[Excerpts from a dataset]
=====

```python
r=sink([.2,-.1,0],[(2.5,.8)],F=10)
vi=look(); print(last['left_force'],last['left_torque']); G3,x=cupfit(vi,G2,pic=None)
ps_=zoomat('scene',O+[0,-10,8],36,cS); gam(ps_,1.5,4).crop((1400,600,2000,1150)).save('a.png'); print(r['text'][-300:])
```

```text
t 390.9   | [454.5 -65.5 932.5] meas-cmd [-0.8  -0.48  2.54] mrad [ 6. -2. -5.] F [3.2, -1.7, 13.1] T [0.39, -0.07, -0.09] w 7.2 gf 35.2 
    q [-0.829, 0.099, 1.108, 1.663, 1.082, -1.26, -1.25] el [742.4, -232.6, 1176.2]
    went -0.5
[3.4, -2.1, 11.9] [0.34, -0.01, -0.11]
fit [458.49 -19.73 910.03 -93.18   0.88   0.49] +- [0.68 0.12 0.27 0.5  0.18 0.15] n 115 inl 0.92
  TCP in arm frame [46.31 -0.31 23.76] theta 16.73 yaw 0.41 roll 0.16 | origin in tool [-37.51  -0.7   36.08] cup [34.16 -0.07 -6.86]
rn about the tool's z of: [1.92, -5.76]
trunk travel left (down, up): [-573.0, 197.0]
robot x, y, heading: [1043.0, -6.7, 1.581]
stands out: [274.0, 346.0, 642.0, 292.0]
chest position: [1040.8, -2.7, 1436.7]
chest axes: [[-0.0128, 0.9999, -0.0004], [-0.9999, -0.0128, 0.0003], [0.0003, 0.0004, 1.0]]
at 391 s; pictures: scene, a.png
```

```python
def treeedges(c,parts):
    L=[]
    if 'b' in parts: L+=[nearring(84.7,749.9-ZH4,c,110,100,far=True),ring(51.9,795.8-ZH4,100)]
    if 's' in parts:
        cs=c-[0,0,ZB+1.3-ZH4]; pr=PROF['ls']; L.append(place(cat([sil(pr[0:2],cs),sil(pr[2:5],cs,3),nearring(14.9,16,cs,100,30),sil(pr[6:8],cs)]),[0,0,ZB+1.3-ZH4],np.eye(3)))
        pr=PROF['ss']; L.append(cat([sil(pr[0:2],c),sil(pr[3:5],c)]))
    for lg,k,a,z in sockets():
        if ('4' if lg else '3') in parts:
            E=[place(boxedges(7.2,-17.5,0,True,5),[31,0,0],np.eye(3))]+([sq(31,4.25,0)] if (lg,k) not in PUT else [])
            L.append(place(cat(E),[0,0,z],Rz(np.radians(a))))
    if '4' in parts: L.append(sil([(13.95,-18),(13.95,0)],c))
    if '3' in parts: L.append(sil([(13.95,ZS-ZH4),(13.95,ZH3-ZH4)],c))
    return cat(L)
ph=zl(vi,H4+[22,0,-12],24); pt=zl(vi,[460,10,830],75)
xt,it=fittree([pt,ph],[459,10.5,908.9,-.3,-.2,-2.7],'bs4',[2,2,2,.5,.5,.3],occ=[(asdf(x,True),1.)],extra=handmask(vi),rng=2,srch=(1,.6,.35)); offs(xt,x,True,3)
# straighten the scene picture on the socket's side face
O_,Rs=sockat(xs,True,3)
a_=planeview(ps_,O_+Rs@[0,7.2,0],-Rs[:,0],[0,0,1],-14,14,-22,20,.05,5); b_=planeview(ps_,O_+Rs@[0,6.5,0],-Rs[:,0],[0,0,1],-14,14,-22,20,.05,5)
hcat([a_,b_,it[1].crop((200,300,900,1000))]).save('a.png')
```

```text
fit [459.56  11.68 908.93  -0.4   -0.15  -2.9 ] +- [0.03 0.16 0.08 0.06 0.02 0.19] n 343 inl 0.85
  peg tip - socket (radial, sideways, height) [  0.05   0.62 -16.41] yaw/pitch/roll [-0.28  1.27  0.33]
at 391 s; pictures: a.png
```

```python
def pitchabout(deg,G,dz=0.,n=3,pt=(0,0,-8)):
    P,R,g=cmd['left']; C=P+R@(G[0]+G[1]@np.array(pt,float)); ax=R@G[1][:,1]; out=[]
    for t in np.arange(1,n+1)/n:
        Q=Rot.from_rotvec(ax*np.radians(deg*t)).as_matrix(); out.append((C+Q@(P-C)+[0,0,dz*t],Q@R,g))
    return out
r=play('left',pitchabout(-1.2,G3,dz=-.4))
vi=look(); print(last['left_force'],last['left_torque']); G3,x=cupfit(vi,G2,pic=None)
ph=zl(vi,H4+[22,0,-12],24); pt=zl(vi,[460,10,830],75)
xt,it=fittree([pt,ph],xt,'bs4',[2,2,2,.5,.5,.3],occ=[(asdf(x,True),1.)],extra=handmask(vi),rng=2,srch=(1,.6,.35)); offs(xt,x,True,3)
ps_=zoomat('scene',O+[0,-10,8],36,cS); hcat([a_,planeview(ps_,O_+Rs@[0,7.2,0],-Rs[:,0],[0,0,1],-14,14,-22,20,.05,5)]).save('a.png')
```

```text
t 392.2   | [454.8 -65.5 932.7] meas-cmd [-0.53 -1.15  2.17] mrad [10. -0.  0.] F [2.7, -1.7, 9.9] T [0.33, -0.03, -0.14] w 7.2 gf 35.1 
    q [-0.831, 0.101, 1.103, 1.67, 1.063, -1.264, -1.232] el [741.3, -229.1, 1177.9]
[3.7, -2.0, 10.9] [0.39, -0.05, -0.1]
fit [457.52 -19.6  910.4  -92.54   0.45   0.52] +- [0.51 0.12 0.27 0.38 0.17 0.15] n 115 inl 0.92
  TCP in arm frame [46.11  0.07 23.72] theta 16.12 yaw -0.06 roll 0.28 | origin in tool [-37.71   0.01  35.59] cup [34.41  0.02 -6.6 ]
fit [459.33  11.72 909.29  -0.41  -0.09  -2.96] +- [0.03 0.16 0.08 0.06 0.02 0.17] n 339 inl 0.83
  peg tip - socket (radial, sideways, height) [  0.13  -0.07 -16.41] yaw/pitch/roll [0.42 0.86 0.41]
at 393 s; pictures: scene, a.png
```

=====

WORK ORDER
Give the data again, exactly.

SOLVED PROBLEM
```python
r=sink([.2,-.1,0],[(2.5,.8)],F=10)
vi=look(); print(last['left_force'],last['left_torque']); G3,x=cupfit(vi,G2,pic=None)
ps_=zoomat('scene',O+[0,-10,8],36,cS); gam(ps_,1.5,4).crop((1400,600,2000,1150)).save('a.png'); print(r['text'][-300:])
```

```text
t 390.9   | [454.5 -65.5 932.5] meas-cmd [-0.8  -0.48  2.54] mrad [ 6. -2. -5.] F [3.2, -1.7, 13.1] T [0.39, -0.07, -0.09] w 7.2 gf 35.2 
    q [-0.829, 0.099, 1.108, 1.663, 1.082, -1.26, -1.25] el [742.4, -232.6, 1176.2]
    went -0.5
[3.4, -2.1, 11.9] [0.34, -0.01, -0.11]
fit [458.49 -19.73 910.03 -93.18   0.88   0.49] +- [0.68 0.12 0.27 0.5  0.18 0.15] n 115 inl 0.92
  TCP in arm frame [46.31 -0.31 23.76] theta 16.73 yaw 0.41 roll 0.16 | origin in tool [-37.51  -0.7   36.08] cup [34.16 -0.07 -6.86]
rn about the tool's z of: [1.92, -5.76]
trunk travel left (down, up): [-573.0, 197.0]
robot x, y, heading: [1043.0, -6.7, 1.581]
stands out: [274.0, 346.0, 642.0, 292.0]
chest position: [1040.8, -2.7, 1436.7]
chest axes: [[-0.0128, 0.9999, -0.0004], [-0.9999, -0.0128, 0.0003], [0.0003, 0.0004, 1.0]]
at 391 s; pictures: scene, a.png
```

```python
def treeedges(c,parts):
    L=[]
    if 'b' in parts: L+=[nearring(84.7,749.9-ZH4,c,110,100,far=True),ring(51.9,795.8-ZH4,100)]
    if 's' in parts:
        cs=c-[0,0,ZB+1.3-ZH4]; pr=PROF['ls']; L.append(place(cat([sil(pr[0:2],cs),sil(pr[2:5],cs,3),nearring(14.9,16,cs,100,30),sil(pr[6:8],cs)]),[0,0,ZB+1.3-ZH4],np.eye(3)))
        pr=PROF['ss']; L.append(cat([sil(pr[0:2],c),sil(pr[3:5],c)]))
    for lg,k,a,z in sockets():
        if ('4' if lg else '3') in parts:
            E=[place(boxedges(7.2,-17.5,0,True,5),[31,0,0],np.eye(3))]+([sq(31,4.25,0)] if (lg,k) not in PUT else [])
            L.append(place(cat(E),[0,0,z],Rz(np.radians(a))))
    if '4' in parts: L.append(sil([(13.95,-18),(13.95,0)],c))
    if '3' in parts: L.append(sil([(13.95,ZS-ZH4),(13.95,ZH3-ZH4)],c))
    return cat(L)
ph=zl(vi,H4+[22,0,-12],24); pt=zl(vi,[460,10,830],75)
xt,it=fittree([pt,ph],[459,10.5,908.9,-.3,-.2,-2.7],'bs4',[2,2,2,.5,.5,.3],occ=[(asdf(x,True),1.)],extra=handmask(vi),rng=2,srch=(1,.6,.35)); offs(xt,x,True,3)
# straighten the scene picture on the socket's side face
O_,Rs=sockat(xs,True,3)
a_=planeview(ps_,O_+Rs@[0,7.2,0],-Rs[:,0],[0,0,1],-14,14,-22,20,.05,5); b_=planeview(ps_,O_+Rs@[0,6.5,0],-Rs[:,0],[0,0,1],-14,14,-22,20,.05,5)
hcat([a_,b_,it[1].crop((200,300,900,1000))]).save('a.png')
```

```text
fit [459.56  11.68 908.93  -0.4   -0.15  -2.9 ] +- [0.03 0.16 0.08 0.06 0.02 0.19] n 343 inl 0.85
  peg tip - socket (radial, sideways, height) [  0.05   0.62 -16.41] yaw/pitch/roll [-0.28  1.27  0.33]
at 391 s; pictures: a.png
```

```python
def pitchabout(deg,G,dz=0.,n=3,pt=(0,0,-8)):
    P,R,g=cmd['left']; C=P+R@(G[0]+G[1]@np.array(pt,float)); ax=R@G[1][:,1]; out=[]
    for t in np.arange(1,n+1)/n:
        Q=Rot.from_rotvec(ax*np.radians(deg*t)).as_matrix(); out.append((C+Q@(P-C)+[0,0,dz*t],Q@R,g))
    return out
r=play('left',pitchabout(-1.2,G3,dz=-.4))
vi=look(); print(last['left_force'],last['left_torque']); G3,x=cupfit(vi,G2,pic=None)
ph=zl(vi,H4+[22,0,-12],24); pt=zl(vi,[460,10,830],75)
xt,it=fittree([pt,ph],xt,'bs4',[2,2,2,.5,.5,.3],occ=[(asdf(x,True),1.)],extra=handmask(vi),rng=2,srch=(1,.6,.35)); offs(xt,x,True,3)
ps_=zoomat('scene',O+[0,-10,8],36,cS); hcat([a_,planeview(ps_,O_+Rs@[0,7.2,0],-Rs[:,0],[0,0,1],-14,14,-22,20,.05,5)]).save('a.png')
```

```text
t 392.2   | [454.8 -65.5 932.7] meas-cmd [-0.53 -1.15  2.17] mrad [10. -0.  0.] F [2.7, -1.7, 9.9] T [0.33, -0.03, -0.14] w 7.2 gf 35.1 
    q [-0.831, 0.101, 1.103, 1.67, 1.063, -1.264, -1.232] el [741.3, -229.1, 1177.9]
[3.7, -2.0, 10.9] [0.39, -0.05, -0.1]
fit [457.52 -19.6  910.4  -92.54   0.45   0.52] +- [0.51 0.12 0.27 0.38 0.17 0.15] n 115 inl 0.92
  TCP in arm frame [46.11  0.07 23.72] theta 16.12 yaw -0.06 roll 0.28 | origin in tool [-37.71   0.01  35.59] cup [34.41  0.02 -6.6 ]
fit [459.33  11.72 909.29  -0.41  -0.09  -2.96] +- [0.03 0.16 0.08 0.06 0.02 0.17] n 339 inl 0.83
  peg tip - socket (radial, sideways, height) [  0.13  -0.07 -16.41] yaw/pitch/roll [0.42 0.86 0.41]
at 393 s; pictures: scene, a.png
```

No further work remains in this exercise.